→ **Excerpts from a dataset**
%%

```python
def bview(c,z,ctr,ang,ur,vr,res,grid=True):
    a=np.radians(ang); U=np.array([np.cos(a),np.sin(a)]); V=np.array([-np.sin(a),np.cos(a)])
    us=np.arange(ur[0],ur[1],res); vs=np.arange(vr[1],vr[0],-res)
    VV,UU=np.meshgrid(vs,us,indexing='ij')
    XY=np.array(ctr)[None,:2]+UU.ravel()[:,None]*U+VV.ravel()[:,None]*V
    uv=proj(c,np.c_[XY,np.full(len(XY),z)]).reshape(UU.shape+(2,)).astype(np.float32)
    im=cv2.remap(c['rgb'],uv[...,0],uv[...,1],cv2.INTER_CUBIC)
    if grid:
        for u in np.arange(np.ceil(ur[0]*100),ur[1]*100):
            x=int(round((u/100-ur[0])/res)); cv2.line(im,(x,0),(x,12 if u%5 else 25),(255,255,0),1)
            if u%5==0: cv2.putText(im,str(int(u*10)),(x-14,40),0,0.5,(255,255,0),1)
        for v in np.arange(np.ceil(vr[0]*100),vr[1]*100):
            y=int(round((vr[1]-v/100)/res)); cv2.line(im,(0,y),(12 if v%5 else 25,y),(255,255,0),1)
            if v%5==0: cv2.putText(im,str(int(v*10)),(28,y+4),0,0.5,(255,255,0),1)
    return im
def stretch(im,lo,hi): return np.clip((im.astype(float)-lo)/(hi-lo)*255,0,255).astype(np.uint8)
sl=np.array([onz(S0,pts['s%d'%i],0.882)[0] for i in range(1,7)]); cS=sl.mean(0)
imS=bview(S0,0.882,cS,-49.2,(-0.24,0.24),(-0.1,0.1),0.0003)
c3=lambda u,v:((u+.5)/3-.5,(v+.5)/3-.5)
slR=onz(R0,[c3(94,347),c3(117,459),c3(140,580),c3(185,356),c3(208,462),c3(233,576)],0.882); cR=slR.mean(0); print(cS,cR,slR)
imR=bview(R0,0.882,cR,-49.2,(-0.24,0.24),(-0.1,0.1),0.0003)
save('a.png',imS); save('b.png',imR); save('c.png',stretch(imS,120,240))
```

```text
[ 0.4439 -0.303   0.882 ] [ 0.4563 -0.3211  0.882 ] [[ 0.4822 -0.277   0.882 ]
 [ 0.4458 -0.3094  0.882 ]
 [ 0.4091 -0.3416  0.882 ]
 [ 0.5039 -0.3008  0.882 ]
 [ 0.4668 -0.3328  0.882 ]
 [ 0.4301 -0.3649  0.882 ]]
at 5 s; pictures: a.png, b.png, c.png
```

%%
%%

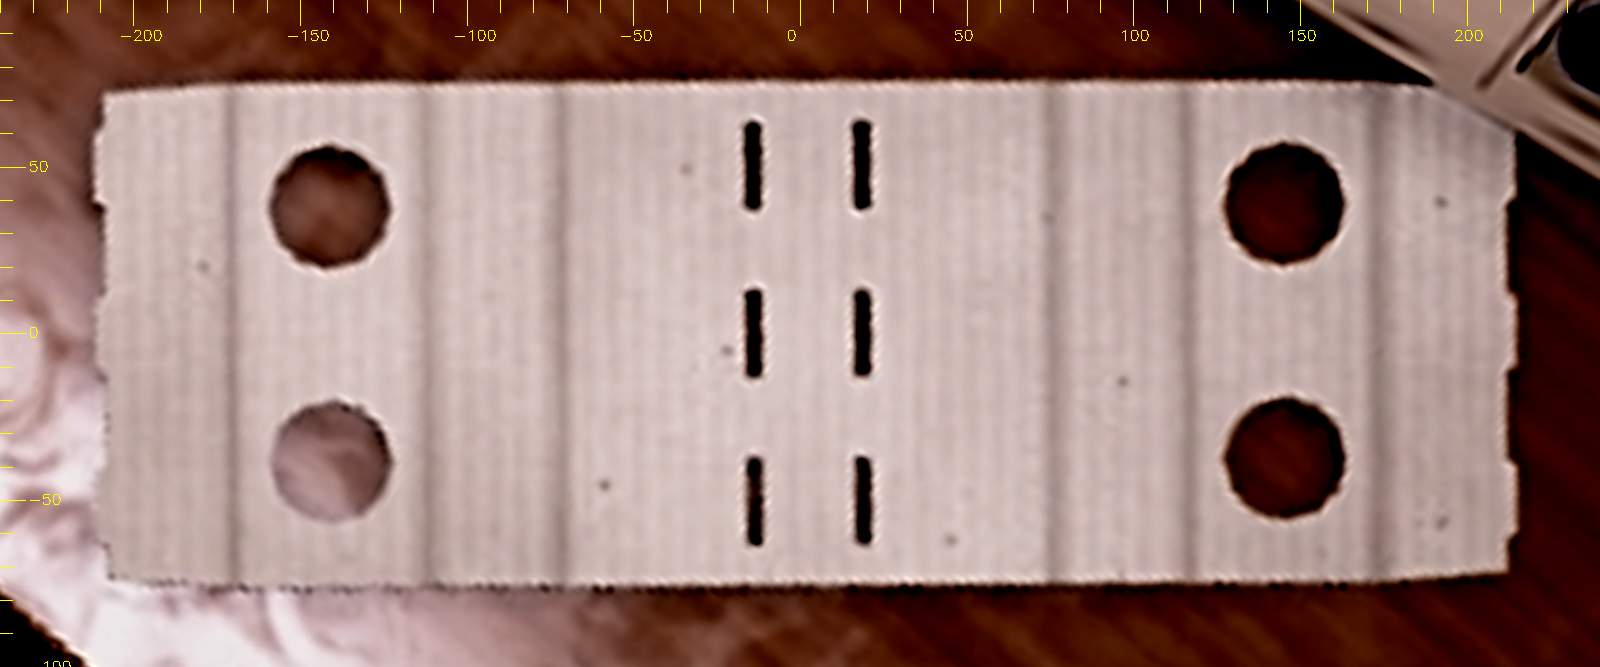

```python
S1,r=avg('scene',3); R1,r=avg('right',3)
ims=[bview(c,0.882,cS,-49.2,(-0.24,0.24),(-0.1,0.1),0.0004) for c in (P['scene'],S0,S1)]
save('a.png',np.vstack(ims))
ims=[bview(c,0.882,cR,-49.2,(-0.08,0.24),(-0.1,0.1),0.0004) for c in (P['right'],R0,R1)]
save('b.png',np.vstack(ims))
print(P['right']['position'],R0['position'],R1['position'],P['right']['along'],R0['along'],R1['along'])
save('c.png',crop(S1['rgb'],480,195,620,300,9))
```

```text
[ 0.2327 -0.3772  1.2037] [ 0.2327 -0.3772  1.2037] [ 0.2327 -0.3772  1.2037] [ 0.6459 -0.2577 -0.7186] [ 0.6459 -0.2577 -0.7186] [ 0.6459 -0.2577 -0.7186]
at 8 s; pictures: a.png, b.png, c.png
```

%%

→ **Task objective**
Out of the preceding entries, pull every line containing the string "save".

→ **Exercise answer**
save('a.png',imS); save('b.png',imR); save('c.png',stretch(imS,120,240))
save('a.png',np.vstack(ims))
save('b.png',np.vstack(ims))
save('c.png',crop(S1['rgb'],480,195,620,300,9))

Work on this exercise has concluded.